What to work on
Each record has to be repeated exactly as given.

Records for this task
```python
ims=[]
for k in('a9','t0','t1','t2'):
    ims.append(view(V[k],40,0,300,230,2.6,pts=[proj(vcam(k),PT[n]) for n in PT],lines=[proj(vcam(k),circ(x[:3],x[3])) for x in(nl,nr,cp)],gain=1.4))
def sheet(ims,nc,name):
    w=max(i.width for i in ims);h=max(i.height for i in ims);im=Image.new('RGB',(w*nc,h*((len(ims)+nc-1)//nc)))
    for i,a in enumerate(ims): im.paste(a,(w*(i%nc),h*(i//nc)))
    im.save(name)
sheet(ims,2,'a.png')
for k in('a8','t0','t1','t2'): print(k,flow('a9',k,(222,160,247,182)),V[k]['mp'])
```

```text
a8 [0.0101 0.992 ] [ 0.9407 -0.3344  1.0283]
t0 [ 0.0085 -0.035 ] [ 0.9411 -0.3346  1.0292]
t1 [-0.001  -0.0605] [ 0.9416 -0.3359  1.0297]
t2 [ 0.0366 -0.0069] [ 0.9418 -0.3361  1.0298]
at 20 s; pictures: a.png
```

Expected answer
```python
ims=[]
for k in('a9','t0','t1','t2'):
    ims.append(view(V[k],40,0,300,230,2.6,pts=[proj(vcam(k),PT[n]) for n in PT],lines=[proj(vcam(k),circ(x[:3],x[3])) for x in(nl,nr,cp)],gain=1.4))
def sheet(ims,nc,name):
    w=max(i.width for i in ims);h=max(i.height for i in ims);im=Image.new('RGB',(w*nc,h*((len(ims)+nc-1)//nc)))
    for i,a in enumerate(ims): im.paste(a,(w*(i%nc),h*(i//nc)))
    im.save(name)
sheet(ims,2,'a.png')
for k in('a8','t0','t1','t2'): print(k,flow('a9',k,(222,160,247,182)),V[k]['mp'])
```

```text
a8 [0.0101 0.992 ] [ 0.9407 -0.3344  1.0283]
t0 [ 0.0085 -0.035 ] [ 0.9411 -0.3346  1.0292]
t1 [-0.001  -0.0605] [ 0.9416 -0.3359  1.0297]
t2 [ 0.0366 -0.0069] [ 0.9418 -0.3361  1.0298]
at 20 s; pictures: a.png
```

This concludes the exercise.